To address this problem, appropriate cross-layer cooperation is required. Adaptive QoS schemes provide QoS information by factoring the impacts of node mobility and lower-layer link parameters into QoS performance.

=== Traditional QoS approaches ===
Most QoS approaches tend to focus on only one QoS parameter (e.g., packet loss, end-to-end delay, and bandwidth). For example, while many of the QoS-related schemes are successful in reducing packet loss by adding redundancy in the packet, they do this at the expense of end-to-end delay. Because packet loss and end-to-end delay are inversely related, it may not be possible to find a path that simultaneously satisfies the delay, packet loss, and bandwidth constraints. Some proposed QoS routing algorithms do consider multiple metrics, but without considering cross-layer cooperation. Multipath routing is another type of QoS routing that has received much attention, since it can provide load balancing, fault tolerance, and higher aggregate bandwidth. Although this approach decreases packet loss and end-to-end delay, it is only efficient and reliable if a relationship can be found between the number of paths and QoS constraints.

== Adaptive QoS scheme overview ==
To implement an adaptive multipath routing scheme, three functions distributed in different parts of the network are needed. First, a modified dynamic source routing function is needed. It handles route discovery and collecting the local QoS-related information along the selected
routes. Second, there is a local statistical computation and link monitoring function located in each node. This function is used to support the above routing function. It will manage and build the local routing information in each node, which includes a QoS-related table. The third function will be in charge of the final decision-making process. The adaptive routing parameters are derived from the decision-making algorithm based on the QoS constraints. They are the number N of selected paths, parity length k of the FEC, code and the set {R} of the traffic distribution rates on each path.

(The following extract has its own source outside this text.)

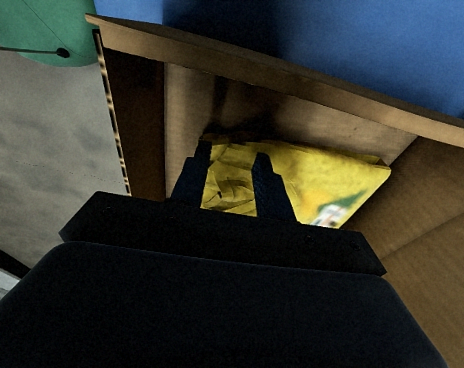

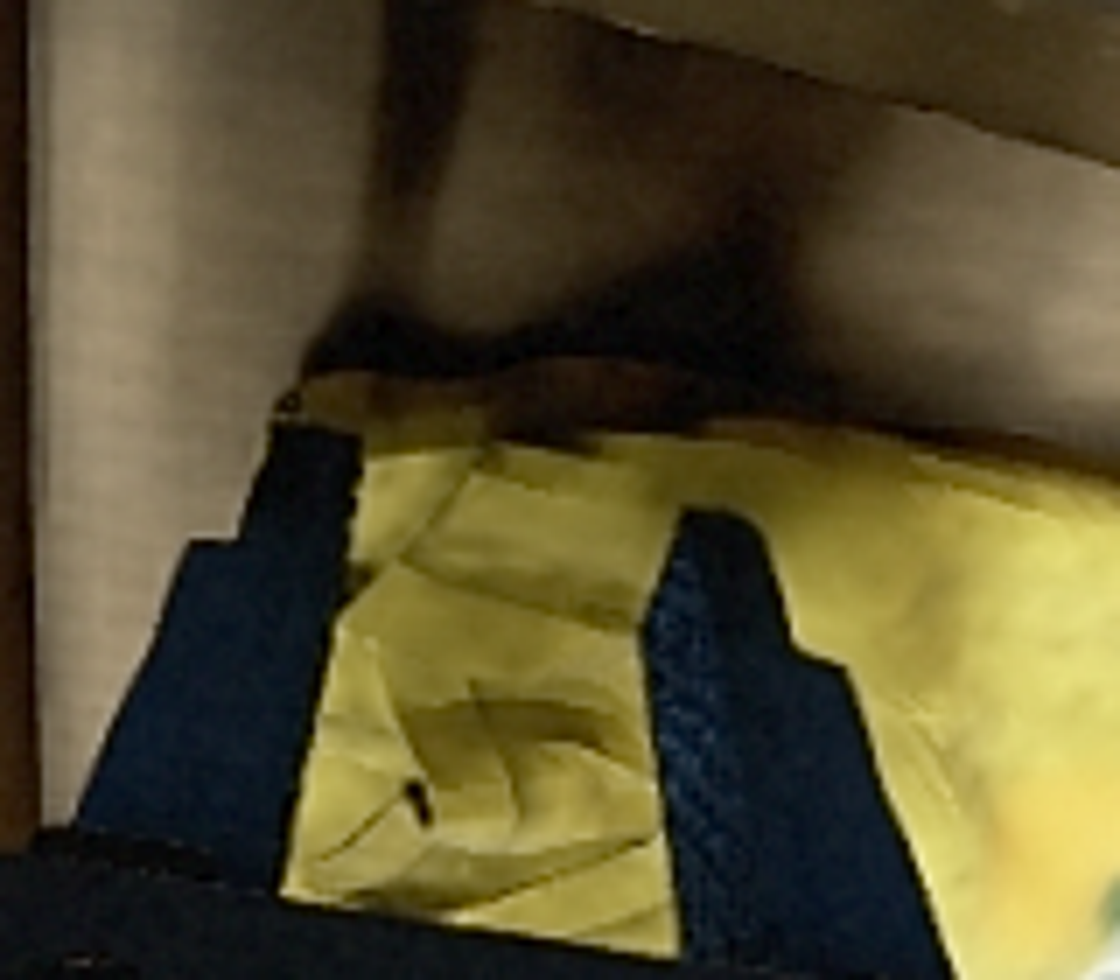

With these functions, adaptive multipath QoS routing is implemented.

QoS requirements can be based on either a delay or a delay and bandwidth requirement, or a packet loss requirement. FEC parity length is derived from the difference between the QoS delay requirement and the average delay on selected paths under the packet-loss constraint. Average packet loss under this FEC scheme is achieved by using multiple routing paths. At the same time, the packet distribution rate on each path is determined under fair packet-loss and load-balance principles. Routing maintenance under the same QoS guarantees is achieved without increasing its computational complexity. This required to be understand.

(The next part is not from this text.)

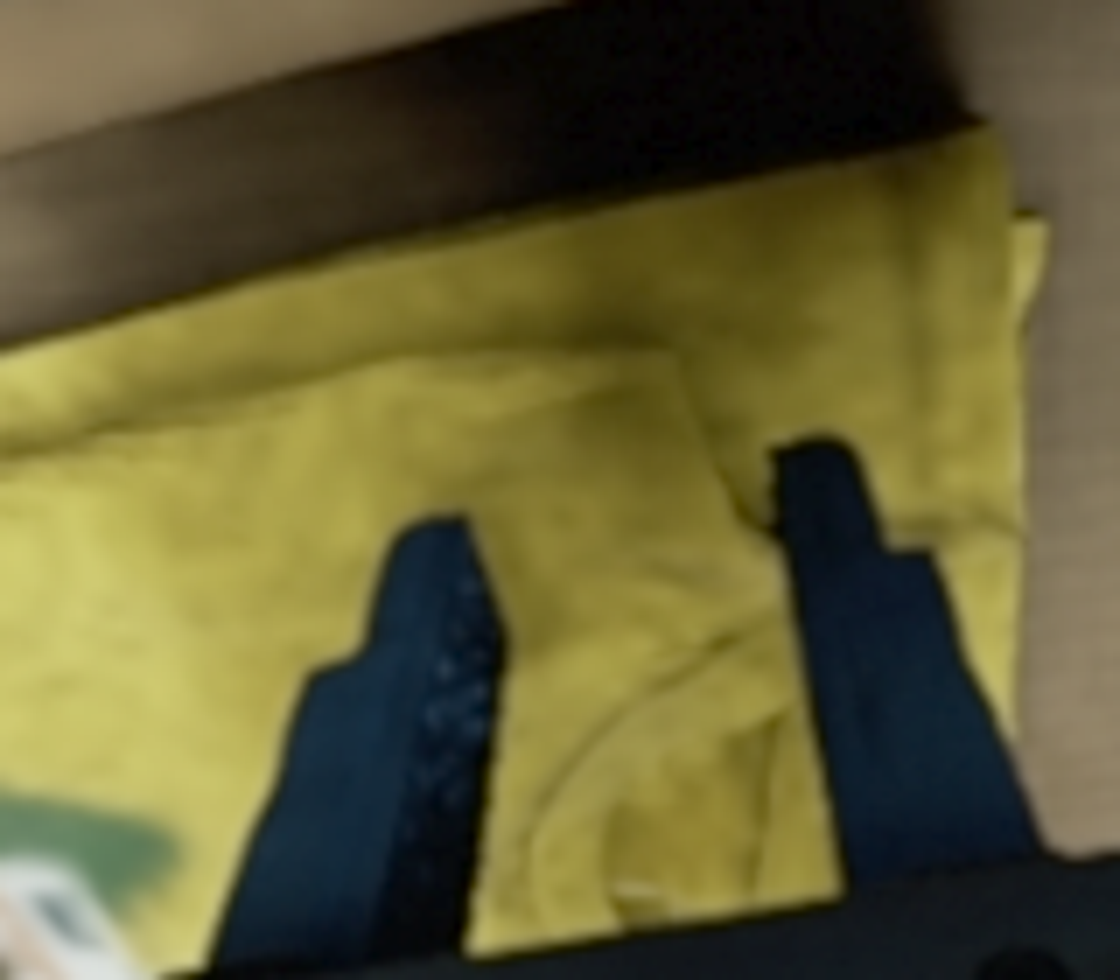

== Adaptive QoS performance ==
Three functions (routing function, local statistic computation and monitoring function, and integrated decisionmaking function) are implemented in the different parts of the mobile network. Due to the distributed structure, the computation and implementation complexity of the routing scheme are reduced. Also, since routes are discovered based on the up-to-date local information and selected by the optimization computation, routing parameters (e.g., number of paths, FEC parity length, and traffic distribution rate) are dynamic and optimized. In addition to supporting multiple QoS requirements, traffic balancing and bandwidth resources are factored into our decisionmaking process. The distributed structure of the local QoS statistics used in the routing enables this QoS support mechanism to be scalable in mobile networks. Simulation results indicate that the performance (i.e., packet loss and end-to-end delay) are much better and less susceptible to the state changes (i.e., node mobility, transmission power, channel characteristics, and the traffic pattern) of the network, compared to a nonadaptive routing strategy.